Unsurprisingly, the world of traditional English folk music is infinitely richer than the clichés would have us believe. There is more to it than Greensleeves, Scarborough Fair and Somerset guitar-strummers in sandals and Aran sweaters. From the heavyweights of the 1960s folk revival like Norma Waterson and Martin Carthy, to younger musicians like their daughter, Eliza Carthy, fiddle and squeezebox duo Spiers and Boden and 11-piece band Bellowhead, folk musicians are keeping alive a colossal body of work. The English folk repertoire is a rich and diverse collection of dance tunes, ballads, shanties, hymns, drinking songs, work songs and seasonal songs, many of them centuries-old. Most of them are wrought with emotions that still ring true today, generations after they were first sung.

Indeed, it is partly thanks to its timeless relevance that folk music endures. For even when the words are archaic, the essence of a folk song is frequently as pertinent to its modern performers and listeners as it was to its original ones.

‘The themes of life never change,’ says Malcolm Taylor, director of the Vaughan Williams Memorial Library at the English Folk Dance and Song Society. ‘Love, sex, death, war, trickery, deception … People are still suffering the same emotions – people are still jilting each other, killing each other, beating each other. It’s all in the songs. They have a resonance down the ages.’

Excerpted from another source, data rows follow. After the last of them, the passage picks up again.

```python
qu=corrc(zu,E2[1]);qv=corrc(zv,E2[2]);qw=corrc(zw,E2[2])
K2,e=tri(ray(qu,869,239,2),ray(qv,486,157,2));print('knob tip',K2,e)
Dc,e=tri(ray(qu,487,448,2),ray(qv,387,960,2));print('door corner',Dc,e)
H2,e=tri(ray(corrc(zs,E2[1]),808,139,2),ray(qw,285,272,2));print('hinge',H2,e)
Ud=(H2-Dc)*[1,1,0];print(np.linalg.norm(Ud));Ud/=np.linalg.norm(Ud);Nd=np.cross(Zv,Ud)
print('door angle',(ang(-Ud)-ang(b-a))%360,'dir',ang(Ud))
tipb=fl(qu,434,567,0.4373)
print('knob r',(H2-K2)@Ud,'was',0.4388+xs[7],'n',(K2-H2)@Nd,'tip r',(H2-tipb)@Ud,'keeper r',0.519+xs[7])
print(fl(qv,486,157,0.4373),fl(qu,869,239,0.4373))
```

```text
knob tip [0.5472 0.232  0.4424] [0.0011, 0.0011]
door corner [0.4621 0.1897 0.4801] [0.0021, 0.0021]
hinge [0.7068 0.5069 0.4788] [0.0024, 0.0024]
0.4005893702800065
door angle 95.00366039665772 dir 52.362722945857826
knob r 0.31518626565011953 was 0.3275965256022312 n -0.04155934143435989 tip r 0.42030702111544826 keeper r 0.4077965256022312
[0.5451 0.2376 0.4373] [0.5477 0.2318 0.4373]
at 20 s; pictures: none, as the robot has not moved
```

Take ‘Hard Times of Old England’, penned by an anonymous songwriter sometime during the Napoleonic wars. Come all brother tradesmen that travel along, it goes, can anyone tell me where the trade has all gone? Long time I have travelled and cannot find none, and it’s oh, the hard times of old England. It is a line that would resonate with any victim of economic hardship – not just from the era of the song, but from any era. It might resonate with a victim of the credit crunch.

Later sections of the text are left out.